Дверь распахнулась, и придворный Сенявского, Сульницкий, переступил порог, наклонив голову, чтобы не задеть за низкую притолоку; за ним шли несколько казаков Сенявского.
— Слава господу Иисусу Христу! — сказал Сульницкий.
— Аминь. Здравствуйте, пан, — ответил Топор. — Что вам угодно?
— Мы к вам по дороге заехали, — сказал Сульницкий, садясь на скамью. — Молока попить. Угостишь нас?
— Хозяйки нет, — растерянно ответил Топор, — поехала с работниками в Людзимеж на праздник. И Эвка тоже куда-то…
— Ну, это ничего, — отозвался Сульницкий. — Внучка ваша Марина нам подаст.
— Да и Марины нет: с утра куда-то ушла. А откуда вы, пан, знаете Марину? — простодушно спросил Топор.
— По Чорштыну! — нагло засмеялся Сульницкий.
Подозрение и гнев блеснули в узких, мутных глазах Топора.
— По Чорштыну? — сказал он. — Это где ее рыцарь ударил булавой по голове?
— Вот, вот! — тем же тоном сказал Сульницкий. Но, что-то вдруг сообразив, переменил тон и вежливо добавил — Господин мой пожалел Марину и хочет ее наградить. Он шлет ей сто золотых червонцев.
При виде золота, со звоном высыпанного из кошелька на стол, узкие, мутные глаза Топора засверкали жадностью, а пальцы задрожали.
— И не так еще он ее наградит, — продолжал Сульницкий. — Только скажите нам, отец, где Марина.
— Да я и сам не знаю. Что тут делать? — почтительно ответил старый Топор.
— Ну, так мы ее здесь подождем, — сказал Сульницкий. — Хлопцы! Подайте меду. А лошади чтобы были наготове! — приказал он казакам.
В старом Топоре опять проснулось подозрение.
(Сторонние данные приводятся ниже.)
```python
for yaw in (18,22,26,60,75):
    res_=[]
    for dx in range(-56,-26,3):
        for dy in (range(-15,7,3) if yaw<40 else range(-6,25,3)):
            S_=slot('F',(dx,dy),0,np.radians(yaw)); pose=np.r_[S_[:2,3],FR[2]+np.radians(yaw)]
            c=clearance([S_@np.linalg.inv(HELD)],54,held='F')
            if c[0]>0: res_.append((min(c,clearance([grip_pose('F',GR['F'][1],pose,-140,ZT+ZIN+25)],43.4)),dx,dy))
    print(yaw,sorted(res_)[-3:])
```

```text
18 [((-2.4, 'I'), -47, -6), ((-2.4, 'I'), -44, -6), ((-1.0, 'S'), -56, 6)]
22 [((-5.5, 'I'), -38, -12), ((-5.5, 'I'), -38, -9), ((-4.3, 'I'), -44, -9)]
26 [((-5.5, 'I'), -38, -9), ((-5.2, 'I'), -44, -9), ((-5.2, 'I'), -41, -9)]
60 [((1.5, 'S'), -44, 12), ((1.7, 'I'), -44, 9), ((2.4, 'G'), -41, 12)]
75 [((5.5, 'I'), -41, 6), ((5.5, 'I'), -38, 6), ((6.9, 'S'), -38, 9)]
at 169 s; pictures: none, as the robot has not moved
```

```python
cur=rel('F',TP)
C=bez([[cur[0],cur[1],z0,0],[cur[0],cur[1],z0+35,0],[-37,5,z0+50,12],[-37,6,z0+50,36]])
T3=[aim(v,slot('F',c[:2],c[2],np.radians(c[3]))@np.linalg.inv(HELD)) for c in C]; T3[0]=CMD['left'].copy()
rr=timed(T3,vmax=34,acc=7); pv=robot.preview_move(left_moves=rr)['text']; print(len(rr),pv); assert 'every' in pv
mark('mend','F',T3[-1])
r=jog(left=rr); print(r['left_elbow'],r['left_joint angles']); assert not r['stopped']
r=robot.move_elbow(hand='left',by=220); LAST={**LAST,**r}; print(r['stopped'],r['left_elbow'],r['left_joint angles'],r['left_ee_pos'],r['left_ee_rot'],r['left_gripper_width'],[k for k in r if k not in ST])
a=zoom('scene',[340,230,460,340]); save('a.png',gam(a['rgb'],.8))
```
— Солдаты? — спросил он, указывая на казаков.
— Моего пана.
— Много их здесь?
— Тридцать.
— Тридцать? Разве война?
— Может случиться и война, — дерзко усмехнулся Сульницкий. — В лесу волки ходят.
Старый Топор почесал за ухом и направился к дверям, говоря:
— Я сейчас вернусь…
— Куда собрались, отец? — спросил Сульницкий, загораживая ему дорогу.
— А что же, мне из своей избы выйти нельзя? — рассердился старик.